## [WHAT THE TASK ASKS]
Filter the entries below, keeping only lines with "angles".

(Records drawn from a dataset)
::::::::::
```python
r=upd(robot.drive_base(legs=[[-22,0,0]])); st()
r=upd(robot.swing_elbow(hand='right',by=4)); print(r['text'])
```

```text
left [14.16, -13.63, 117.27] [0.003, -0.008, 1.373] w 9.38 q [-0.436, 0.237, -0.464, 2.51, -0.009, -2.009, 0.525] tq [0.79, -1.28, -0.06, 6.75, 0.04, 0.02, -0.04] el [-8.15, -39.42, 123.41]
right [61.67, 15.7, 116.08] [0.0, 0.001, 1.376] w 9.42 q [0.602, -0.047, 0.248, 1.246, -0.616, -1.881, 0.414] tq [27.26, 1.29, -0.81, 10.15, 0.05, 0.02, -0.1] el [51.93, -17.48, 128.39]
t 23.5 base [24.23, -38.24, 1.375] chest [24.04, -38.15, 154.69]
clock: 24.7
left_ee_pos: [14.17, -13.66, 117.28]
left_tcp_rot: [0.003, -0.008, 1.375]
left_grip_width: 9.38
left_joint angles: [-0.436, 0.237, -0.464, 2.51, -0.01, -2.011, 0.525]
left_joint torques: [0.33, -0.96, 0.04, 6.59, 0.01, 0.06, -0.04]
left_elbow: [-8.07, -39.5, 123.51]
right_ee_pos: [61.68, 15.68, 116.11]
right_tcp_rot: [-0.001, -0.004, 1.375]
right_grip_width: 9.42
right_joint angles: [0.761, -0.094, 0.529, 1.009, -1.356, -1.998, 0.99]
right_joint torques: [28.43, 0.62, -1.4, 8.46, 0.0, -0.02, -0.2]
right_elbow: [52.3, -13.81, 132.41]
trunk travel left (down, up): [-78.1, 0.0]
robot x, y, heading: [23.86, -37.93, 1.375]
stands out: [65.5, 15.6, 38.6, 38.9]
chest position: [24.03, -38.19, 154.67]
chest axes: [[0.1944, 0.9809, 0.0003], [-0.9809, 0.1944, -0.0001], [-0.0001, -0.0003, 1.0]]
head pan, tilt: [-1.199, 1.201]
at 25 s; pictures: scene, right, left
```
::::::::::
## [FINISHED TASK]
left_joint angles: [-0.436, 0.237, -0.464, 2.51, -0.01, -2.011, 0.525]
right_joint angles: [0.761, -0.094, 0.529, 1.009, -1.356, -1.998, 0.99]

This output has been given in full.